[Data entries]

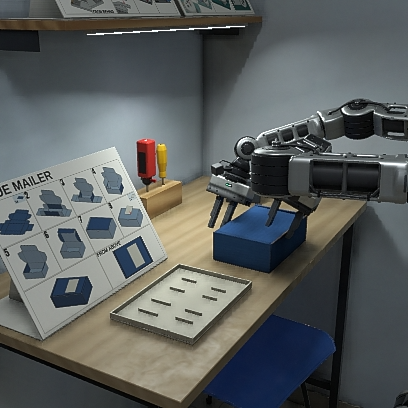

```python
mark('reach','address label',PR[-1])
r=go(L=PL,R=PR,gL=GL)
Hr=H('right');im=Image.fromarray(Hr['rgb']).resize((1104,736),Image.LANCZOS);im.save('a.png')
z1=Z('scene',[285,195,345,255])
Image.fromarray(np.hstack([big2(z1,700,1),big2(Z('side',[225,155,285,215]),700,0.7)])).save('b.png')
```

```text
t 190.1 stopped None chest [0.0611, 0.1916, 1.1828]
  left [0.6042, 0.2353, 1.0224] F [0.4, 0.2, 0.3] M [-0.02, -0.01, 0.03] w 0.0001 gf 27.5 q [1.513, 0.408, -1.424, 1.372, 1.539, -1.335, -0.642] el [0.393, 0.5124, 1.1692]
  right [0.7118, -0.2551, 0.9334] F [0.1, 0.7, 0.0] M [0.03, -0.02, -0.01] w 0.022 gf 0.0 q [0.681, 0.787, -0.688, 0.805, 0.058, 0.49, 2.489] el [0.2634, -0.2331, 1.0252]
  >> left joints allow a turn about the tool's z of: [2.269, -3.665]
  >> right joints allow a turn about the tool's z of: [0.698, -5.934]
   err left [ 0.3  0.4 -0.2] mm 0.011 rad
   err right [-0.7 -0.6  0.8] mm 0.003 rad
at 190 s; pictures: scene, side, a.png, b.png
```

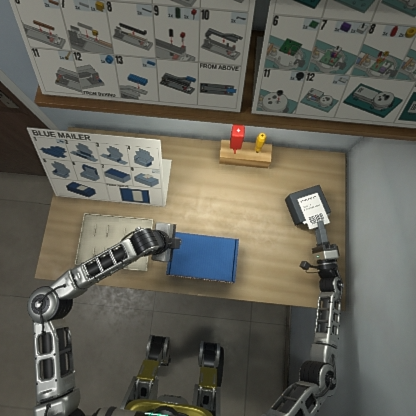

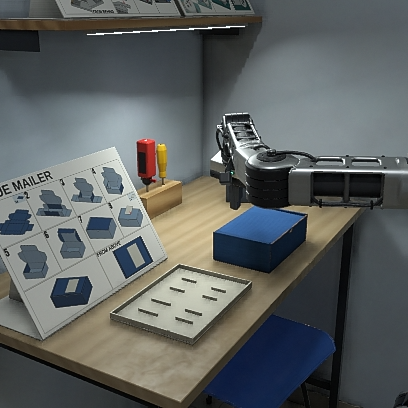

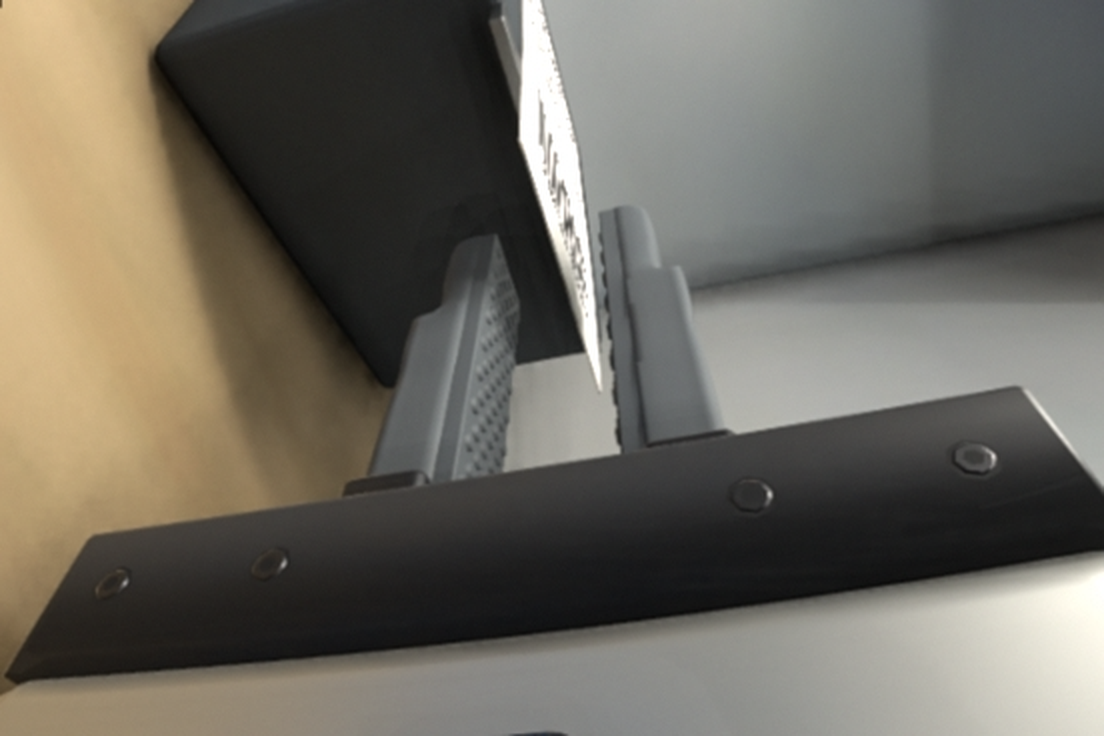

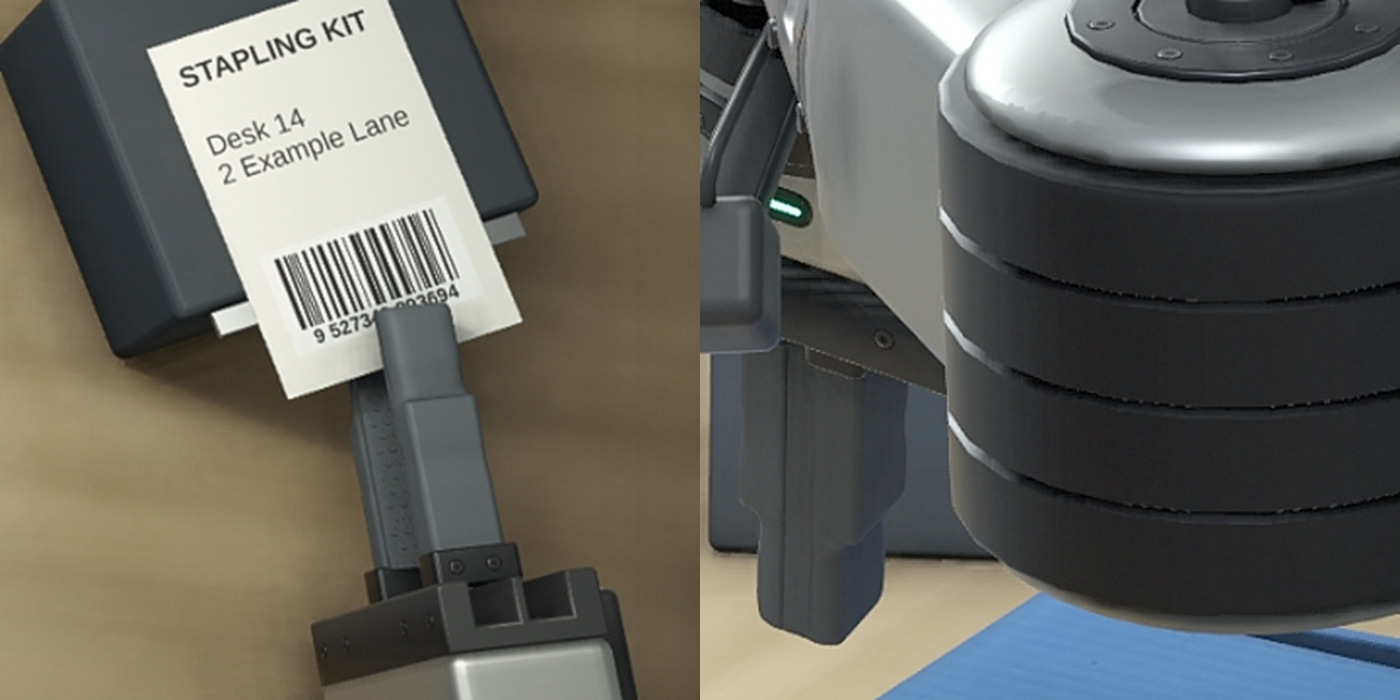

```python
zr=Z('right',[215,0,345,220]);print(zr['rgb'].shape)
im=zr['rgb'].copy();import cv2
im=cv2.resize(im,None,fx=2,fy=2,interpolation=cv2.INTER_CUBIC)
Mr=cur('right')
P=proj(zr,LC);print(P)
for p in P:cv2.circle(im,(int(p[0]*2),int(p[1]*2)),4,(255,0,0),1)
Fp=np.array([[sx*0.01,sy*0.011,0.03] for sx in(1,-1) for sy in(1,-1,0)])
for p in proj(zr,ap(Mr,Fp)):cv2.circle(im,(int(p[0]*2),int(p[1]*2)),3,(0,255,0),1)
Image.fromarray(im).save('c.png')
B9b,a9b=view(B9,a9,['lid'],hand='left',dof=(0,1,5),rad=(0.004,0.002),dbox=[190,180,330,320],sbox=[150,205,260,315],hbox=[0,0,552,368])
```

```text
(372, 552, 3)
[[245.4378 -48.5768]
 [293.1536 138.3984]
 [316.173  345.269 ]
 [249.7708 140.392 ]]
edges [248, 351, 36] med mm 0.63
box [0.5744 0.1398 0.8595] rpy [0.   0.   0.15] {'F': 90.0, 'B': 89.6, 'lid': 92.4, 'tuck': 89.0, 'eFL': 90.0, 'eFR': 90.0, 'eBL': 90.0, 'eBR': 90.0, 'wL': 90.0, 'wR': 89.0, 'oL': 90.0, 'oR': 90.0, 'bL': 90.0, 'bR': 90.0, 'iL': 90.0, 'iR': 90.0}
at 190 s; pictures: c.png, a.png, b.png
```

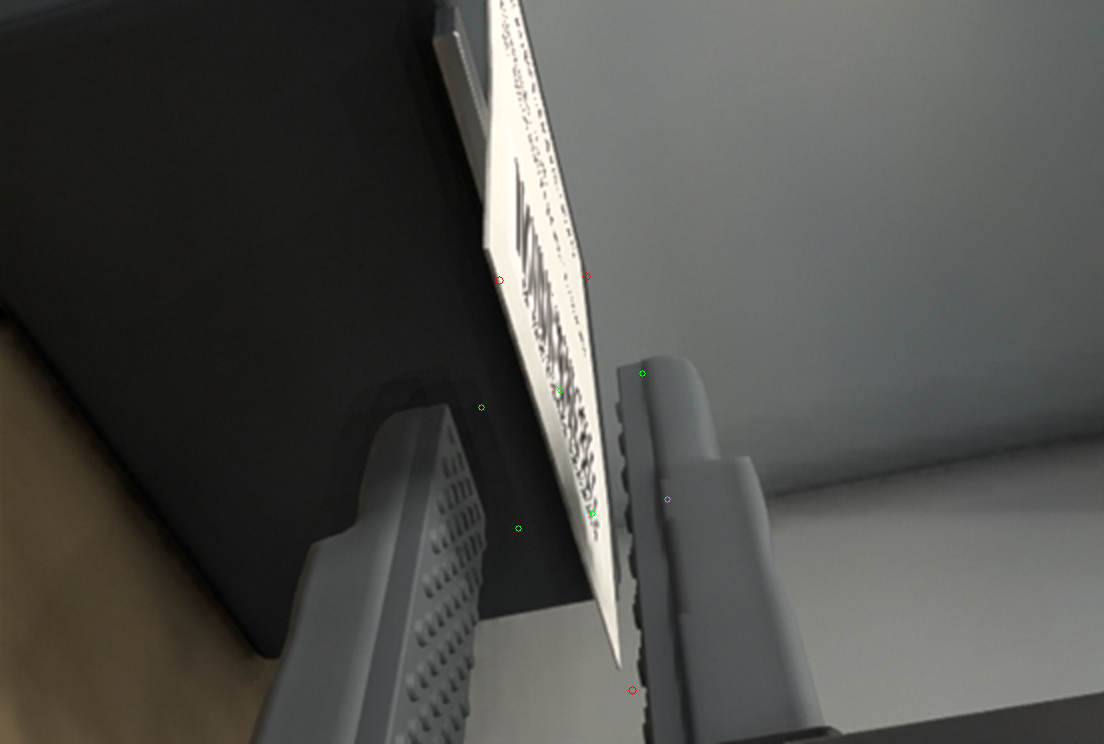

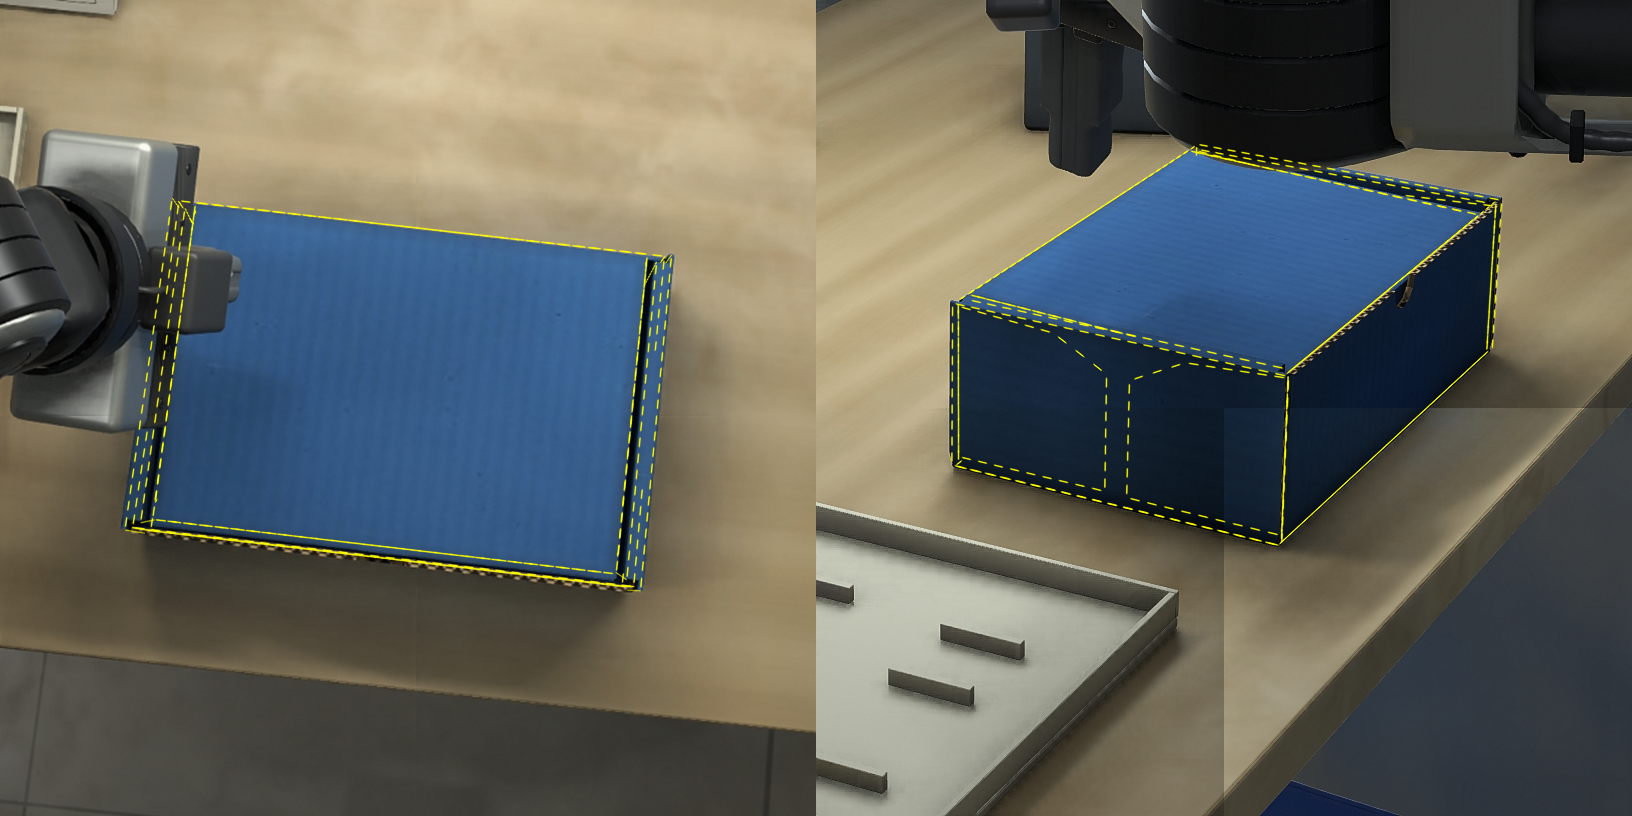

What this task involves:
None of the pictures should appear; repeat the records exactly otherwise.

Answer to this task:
```python
mark('reach','address label',PR[-1])
r=go(L=PL,R=PR,gL=GL)
Hr=H('right');im=Image.fromarray(Hr['rgb']).resize((1104,736),Image.LANCZOS);im.save('a.png')
z1=Z('scene',[285,195,345,255])
Image.fromarray(np.hstack([big2(z1,700,1),big2(Z('side',[225,155,285,215]),700,0.7)])).save('b.png')
```

```text
t 190.1 stopped None chest [0.0611, 0.1916, 1.1828]
  left [0.6042, 0.2353, 1.0224] F [0.4, 0.2, 0.3] M [-0.02, -0.01, 0.03] w 0.0001 gf 27.5 q [1.513, 0.408, -1.424, 1.372, 1.539, -1.335, -0.642] el [0.393, 0.5124, 1.1692]
  right [0.7118, -0.2551, 0.9334] F [0.1, 0.7, 0.0] M [0.03, -0.02, -0.01] w 0.022 gf 0.0 q [0.681, 0.787, -0.688, 0.805, 0.058, 0.49, 2.489] el [0.2634, -0.2331, 1.0252]
  >> left joints allow a turn about the tool's z of: [2.269, -3.665]
  >> right joints allow a turn about the tool's z of: [0.698, -5.934]
   err left [ 0.3  0.4 -0.2] mm 0.011 rad
   err right [-0.7 -0.6  0.8] mm 0.003 rad
at 190 s; pictures: scene, side, a.png, b.png
```





```python
zr=Z('right',[215,0,345,220]);print(zr['rgb'].shape)
im=zr['rgb'].copy();import cv2
im=cv2.resize(im,None,fx=2,fy=2,interpolation=cv2.INTER_CUBIC)
Mr=cur('right')
P=proj(zr,LC);print(P)
for p in P:cv2.circle(im,(int(p[0]*2),int(p[1]*2)),4,(255,0,0),1)
Fp=np.array([[sx*0.01,sy*0.011,0.03] for sx in(1,-1) for sy in(1,-1,0)])
for p in proj(zr,ap(Mr,Fp)):cv2.circle(im,(int(p[0]*2),int(p[1]*2)),3,(0,255,0),1)
Image.fromarray(im).save('c.png')
B9b,a9b=view(B9,a9,['lid'],hand='left',dof=(0,1,5),rad=(0.004,0.002),dbox=[190,180,330,320],sbox=[150,205,260,315],hbox=[0,0,552,368])
```

```text
(372, 552, 3)
[[245.4378 -48.5768]
 [293.1536 138.3984]
 [316.173  345.269 ]
 [249.7708 140.392 ]]
edges [248, 351, 36] med mm 0.63
box [0.5744 0.1398 0.8595] rpy [0.   0.   0.15] {'F': 90.0, 'B': 89.6, 'lid': 92.4, 'tuck': 89.0, 'eFL': 90.0, 'eFR': 90.0, 'eBL': 90.0, 'eBR': 90.0, 'wL': 90.0, 'wR': 89.0, 'oL': 90.0, 'oR': 90.0, 'bL': 90.0, 'bR': 90.0, 'iL': 90.0, 'iR': 90.0}
at 190 s; pictures: c.png, a.png, b.png
```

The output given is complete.